Preferred embodiments of the present invention will now be described herein with reference to FIGS. 1 to 19. The embodiments comprise a variable-speed trigger assembly (100) for use with an electric power tool having an electric motor including for instance an electric drill, grinder, sander, saw, rotary driving tool and the like. More particularly, the embodiments described herein comprise variable-speed trigger assemblies having a locking system to provide both lock-on and lock-off functions. It would be appreciated and understood that whilst this embodiment is described for use with an electric power tool, this is merely for purposes of illustrating functionality and alternate embodiments of the present invention may of course be used with other types of electric devices such as gardening tools.

The variable-speed trigger assembly (100) includes a hand-operable trigger member (130) that is rotatably movable about a hinge (133) relative to an electrical switch housing (120). A return spring (136) biases the trigger member (130) so that it is urged in a direction away from the housing (120). The housing (120) is molded from a rigid plastic material and is mounted on a body (110) of the electric power tool near to a handle of the electric power tool. The housing (120) encloses an electrical switch unit (160) comprising movable and stationary electrical switching contacts (160) that are arranged in series in an electrical circuit between a brushless DC motor and a DC power source (e.g. a battery pack) of the electric power tool.

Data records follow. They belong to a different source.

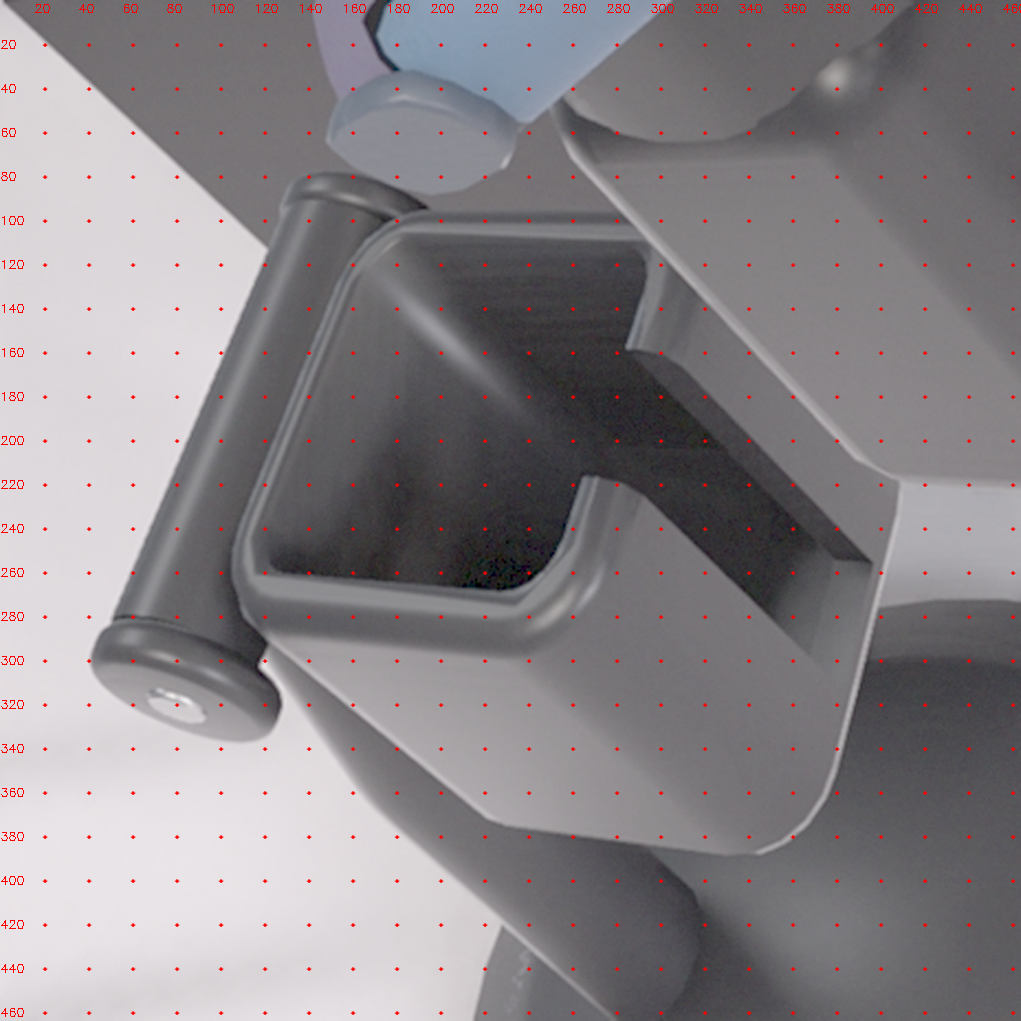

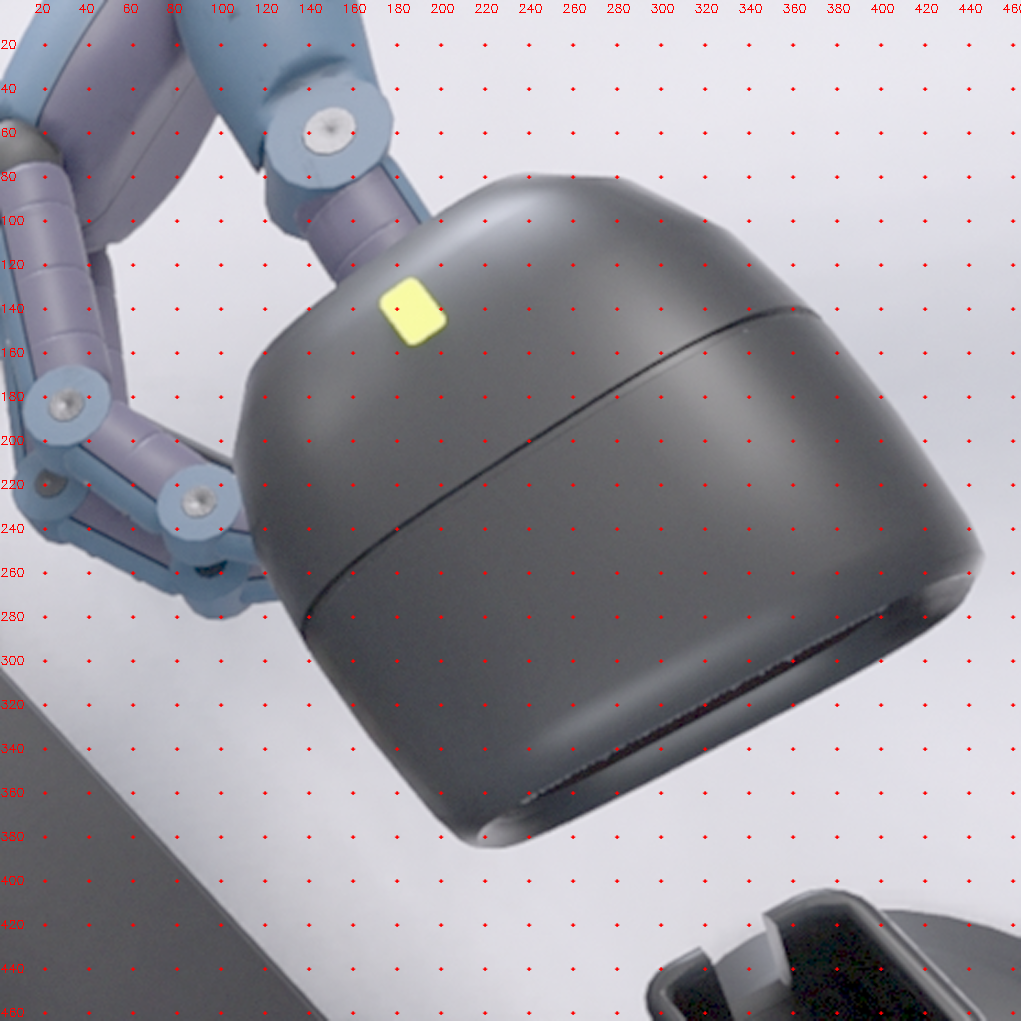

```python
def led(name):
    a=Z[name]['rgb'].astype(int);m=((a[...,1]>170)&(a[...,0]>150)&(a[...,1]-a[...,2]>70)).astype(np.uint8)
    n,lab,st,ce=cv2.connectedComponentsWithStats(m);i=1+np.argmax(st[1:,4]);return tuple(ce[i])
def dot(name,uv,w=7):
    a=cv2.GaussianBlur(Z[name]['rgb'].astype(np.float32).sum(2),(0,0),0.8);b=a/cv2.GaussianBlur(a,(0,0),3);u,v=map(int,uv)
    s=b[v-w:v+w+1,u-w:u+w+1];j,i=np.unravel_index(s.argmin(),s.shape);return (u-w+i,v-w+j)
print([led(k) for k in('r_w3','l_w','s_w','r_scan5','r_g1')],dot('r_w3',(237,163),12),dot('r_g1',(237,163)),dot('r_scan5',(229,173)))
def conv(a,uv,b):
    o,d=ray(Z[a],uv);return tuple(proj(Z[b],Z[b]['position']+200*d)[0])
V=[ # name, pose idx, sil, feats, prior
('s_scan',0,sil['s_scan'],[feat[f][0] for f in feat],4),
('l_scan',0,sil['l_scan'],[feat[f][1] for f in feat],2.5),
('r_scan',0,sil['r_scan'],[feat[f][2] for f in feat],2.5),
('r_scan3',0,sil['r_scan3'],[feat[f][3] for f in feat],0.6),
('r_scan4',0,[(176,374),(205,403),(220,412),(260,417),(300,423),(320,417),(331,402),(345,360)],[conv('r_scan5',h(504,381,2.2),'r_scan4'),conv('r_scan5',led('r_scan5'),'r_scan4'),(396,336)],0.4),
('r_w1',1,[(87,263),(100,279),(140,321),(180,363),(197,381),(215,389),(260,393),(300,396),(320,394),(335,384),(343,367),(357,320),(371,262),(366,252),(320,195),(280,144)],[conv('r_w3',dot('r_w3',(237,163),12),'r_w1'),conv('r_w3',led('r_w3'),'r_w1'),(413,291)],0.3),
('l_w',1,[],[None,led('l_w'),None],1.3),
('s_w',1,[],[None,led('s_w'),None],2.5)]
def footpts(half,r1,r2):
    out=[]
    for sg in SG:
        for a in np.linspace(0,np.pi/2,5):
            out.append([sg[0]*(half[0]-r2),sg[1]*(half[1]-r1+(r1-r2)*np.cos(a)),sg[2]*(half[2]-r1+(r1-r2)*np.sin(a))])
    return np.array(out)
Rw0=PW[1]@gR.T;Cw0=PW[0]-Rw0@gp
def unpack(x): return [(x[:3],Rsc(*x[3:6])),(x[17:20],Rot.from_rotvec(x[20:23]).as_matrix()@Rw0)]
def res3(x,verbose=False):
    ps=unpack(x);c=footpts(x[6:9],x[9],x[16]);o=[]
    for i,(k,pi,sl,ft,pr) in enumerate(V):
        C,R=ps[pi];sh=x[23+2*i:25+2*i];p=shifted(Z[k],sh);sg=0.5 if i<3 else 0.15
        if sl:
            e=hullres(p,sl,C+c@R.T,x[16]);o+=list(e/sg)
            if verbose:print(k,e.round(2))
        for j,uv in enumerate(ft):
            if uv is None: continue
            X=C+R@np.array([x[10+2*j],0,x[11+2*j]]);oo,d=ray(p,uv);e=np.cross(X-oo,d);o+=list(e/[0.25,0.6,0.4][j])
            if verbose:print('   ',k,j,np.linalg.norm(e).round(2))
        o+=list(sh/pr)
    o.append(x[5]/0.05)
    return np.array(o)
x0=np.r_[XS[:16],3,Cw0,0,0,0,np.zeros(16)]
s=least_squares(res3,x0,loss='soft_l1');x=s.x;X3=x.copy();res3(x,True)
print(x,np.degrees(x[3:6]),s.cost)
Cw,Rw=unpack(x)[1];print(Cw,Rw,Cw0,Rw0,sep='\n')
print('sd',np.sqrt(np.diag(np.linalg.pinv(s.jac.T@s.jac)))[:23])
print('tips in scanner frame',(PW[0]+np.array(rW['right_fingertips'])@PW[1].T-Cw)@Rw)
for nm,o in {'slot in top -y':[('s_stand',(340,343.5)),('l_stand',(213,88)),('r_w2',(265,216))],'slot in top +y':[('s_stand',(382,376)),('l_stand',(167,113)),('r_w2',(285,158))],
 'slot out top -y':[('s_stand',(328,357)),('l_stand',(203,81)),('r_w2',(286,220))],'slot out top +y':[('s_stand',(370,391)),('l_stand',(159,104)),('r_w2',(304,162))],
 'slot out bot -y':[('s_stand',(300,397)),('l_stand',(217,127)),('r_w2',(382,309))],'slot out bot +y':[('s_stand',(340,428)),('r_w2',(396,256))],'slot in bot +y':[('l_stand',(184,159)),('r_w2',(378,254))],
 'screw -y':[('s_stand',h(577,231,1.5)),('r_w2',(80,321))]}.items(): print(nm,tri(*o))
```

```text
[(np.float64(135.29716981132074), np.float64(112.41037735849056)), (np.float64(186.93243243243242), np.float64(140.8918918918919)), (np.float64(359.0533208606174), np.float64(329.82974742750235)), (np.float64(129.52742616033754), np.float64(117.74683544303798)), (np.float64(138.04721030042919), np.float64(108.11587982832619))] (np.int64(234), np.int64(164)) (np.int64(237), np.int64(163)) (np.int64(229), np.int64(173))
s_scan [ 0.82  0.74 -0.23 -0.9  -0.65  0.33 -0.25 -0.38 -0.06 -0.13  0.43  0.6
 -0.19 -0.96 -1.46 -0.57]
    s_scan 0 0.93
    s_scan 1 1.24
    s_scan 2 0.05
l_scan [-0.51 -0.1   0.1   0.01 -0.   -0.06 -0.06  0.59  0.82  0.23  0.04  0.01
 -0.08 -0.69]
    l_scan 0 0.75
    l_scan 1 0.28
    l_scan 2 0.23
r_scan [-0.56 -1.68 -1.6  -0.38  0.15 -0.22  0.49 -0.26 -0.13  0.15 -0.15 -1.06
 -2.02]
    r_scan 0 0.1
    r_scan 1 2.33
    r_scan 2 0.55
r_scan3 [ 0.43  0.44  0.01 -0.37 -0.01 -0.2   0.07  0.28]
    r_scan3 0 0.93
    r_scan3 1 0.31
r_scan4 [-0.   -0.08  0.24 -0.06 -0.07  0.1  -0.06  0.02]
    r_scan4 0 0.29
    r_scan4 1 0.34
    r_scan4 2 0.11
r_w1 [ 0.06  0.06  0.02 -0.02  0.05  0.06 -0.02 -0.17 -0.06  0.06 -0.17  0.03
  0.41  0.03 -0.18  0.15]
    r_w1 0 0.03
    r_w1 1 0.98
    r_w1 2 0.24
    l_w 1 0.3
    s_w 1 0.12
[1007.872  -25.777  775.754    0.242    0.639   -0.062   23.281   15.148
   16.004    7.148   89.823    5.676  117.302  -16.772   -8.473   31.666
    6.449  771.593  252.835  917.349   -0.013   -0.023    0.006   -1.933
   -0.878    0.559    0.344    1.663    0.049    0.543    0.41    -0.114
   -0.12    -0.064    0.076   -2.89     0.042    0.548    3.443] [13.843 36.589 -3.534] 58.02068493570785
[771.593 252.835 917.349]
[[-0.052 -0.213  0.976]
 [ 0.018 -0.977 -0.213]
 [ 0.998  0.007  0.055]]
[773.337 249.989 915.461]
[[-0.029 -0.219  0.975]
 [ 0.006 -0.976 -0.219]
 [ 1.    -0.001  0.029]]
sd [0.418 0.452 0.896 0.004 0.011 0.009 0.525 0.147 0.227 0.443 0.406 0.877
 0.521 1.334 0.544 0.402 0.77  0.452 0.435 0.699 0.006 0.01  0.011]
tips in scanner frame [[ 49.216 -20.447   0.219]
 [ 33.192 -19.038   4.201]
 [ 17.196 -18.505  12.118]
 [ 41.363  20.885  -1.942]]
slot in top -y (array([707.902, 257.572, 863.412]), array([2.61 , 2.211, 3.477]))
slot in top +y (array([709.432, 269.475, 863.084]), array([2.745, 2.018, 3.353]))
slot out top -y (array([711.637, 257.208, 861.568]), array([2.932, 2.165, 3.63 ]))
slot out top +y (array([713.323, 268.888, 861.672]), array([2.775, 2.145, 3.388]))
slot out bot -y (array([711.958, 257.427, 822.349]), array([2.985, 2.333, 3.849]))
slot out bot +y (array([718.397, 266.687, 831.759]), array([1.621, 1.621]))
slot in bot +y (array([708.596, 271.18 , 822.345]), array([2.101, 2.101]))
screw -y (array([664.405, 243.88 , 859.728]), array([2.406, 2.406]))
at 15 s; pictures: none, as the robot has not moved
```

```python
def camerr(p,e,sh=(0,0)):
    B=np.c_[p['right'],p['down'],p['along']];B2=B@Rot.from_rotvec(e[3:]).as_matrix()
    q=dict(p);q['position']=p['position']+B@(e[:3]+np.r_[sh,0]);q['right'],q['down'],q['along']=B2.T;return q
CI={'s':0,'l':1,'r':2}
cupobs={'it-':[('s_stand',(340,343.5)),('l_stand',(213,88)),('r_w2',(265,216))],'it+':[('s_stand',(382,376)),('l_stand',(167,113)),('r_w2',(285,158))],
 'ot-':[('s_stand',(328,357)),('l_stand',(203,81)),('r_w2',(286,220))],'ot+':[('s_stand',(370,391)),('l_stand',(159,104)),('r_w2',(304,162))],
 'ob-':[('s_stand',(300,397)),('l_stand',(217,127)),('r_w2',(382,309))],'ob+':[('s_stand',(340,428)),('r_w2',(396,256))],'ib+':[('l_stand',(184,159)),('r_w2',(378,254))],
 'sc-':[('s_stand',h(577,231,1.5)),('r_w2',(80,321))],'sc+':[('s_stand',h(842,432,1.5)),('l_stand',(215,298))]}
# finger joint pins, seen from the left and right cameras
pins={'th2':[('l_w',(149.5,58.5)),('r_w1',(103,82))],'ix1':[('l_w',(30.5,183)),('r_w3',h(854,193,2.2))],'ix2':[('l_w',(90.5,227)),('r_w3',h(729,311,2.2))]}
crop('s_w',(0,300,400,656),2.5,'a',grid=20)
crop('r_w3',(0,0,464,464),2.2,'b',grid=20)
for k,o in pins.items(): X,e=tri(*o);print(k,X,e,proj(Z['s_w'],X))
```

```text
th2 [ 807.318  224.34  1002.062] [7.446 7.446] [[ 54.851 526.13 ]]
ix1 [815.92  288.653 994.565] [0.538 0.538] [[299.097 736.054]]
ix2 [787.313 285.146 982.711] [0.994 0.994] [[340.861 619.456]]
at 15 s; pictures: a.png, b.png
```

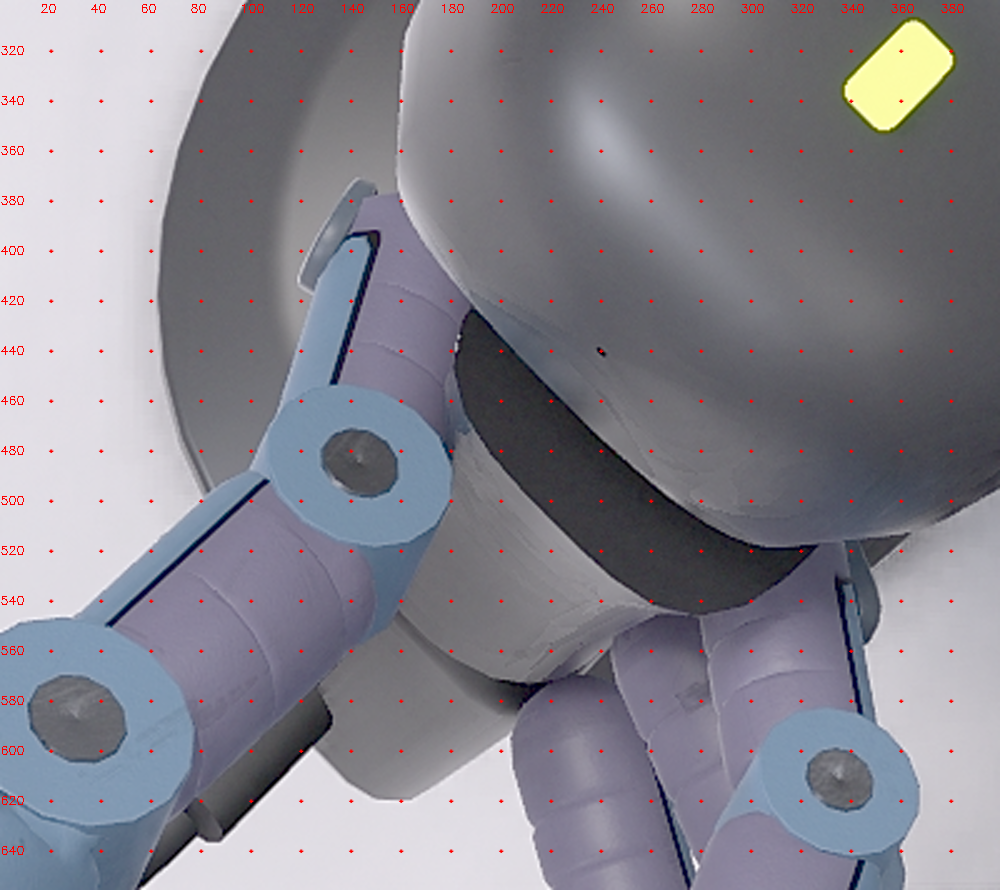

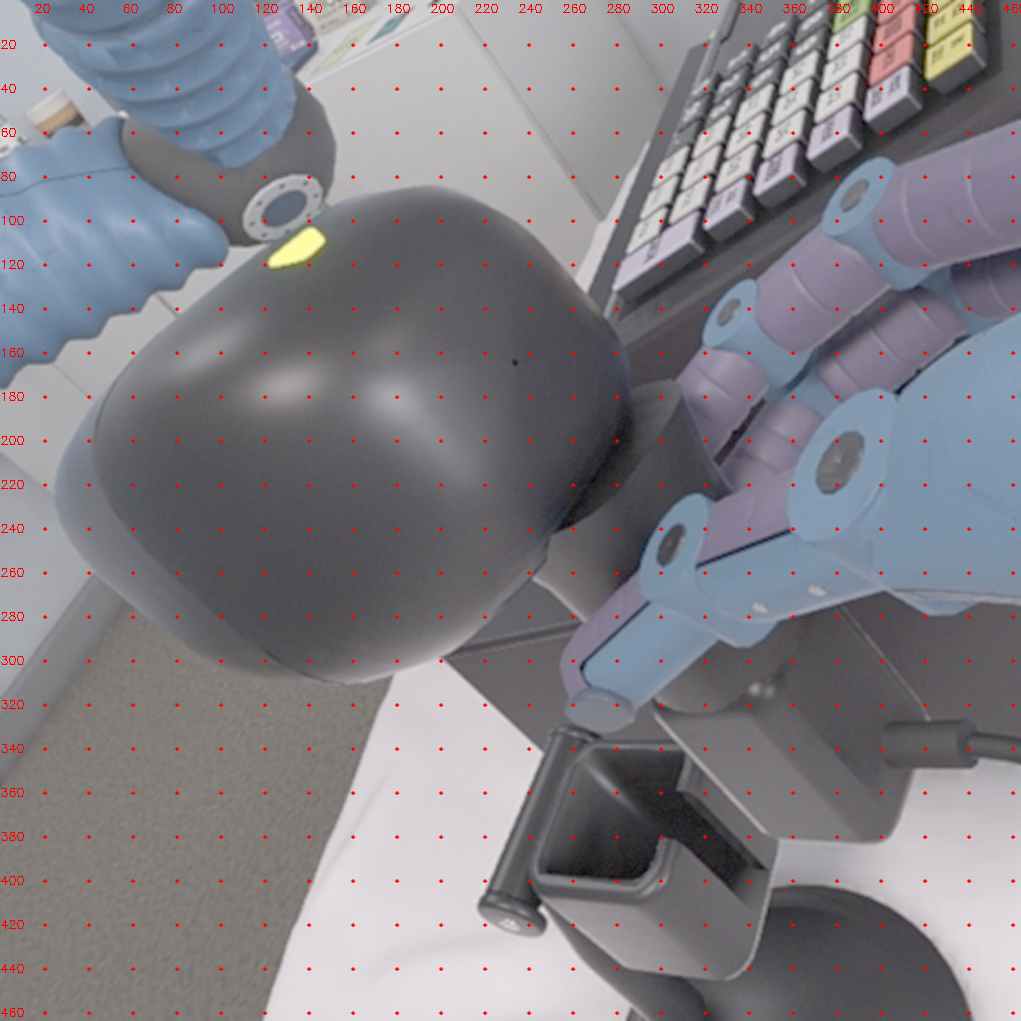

The trigger member (130) is also operably-connected to an actuator member (150) whereby, when the trigger member (130) is squeezed towards the housing (120), the actuator member (150) is configured to move in a direction inwardly of the housing (120) from an OFF position towards an ON position. When the user's hand releases the trigger member (130), the return spring (136) urges the trigger member (130) in a direction away from the housing (120), and consequently, the actuator member (150) is also caused to move in a direction outwardly of the housing (120) from the ON position toward the OFF position. The actuator-member (120) is operably-connected to the electrical switching contacts (160) such that in response to the actuator member (150) being moved in to the ON position, the electrical switching contacts (160) are moved in to a closed-circuit arrangement whereby power from the DC power source can be supplied to the brushless DC motor via the pair of electrical switching contacts (160). Conversely, in response to the actuator member (150) being moved back in to the OFF position by movement of the trigger member (130) away from the housing (120), the pair of electrical switching contacts (160) are moved in to an opened-circuit configuration whereby the DC power source is not able to supply power to the brushless DC motor via the pair of electrical switching contacts (160). The actuator member (150) is also movable through a range of ON positions inwardly of the housing (120) depending upon the amount of squeezing force applied to the trigger member (130) by the user's hand and the DC motor is configured to operate at variable speeds of operation depending upon the degree of movement of the actuator member (150) inwardly of the housing. It would be understood that in the embodiments described herein, a hinged trigger member is utilised which is configured to move rotatably about the hinge relative to the housing. However, in alternate embodiments, the trigger member may be configured in a pistol-type trigger or any other type of trigger configured for movement relative to the housing other than by rotational or sliding movement.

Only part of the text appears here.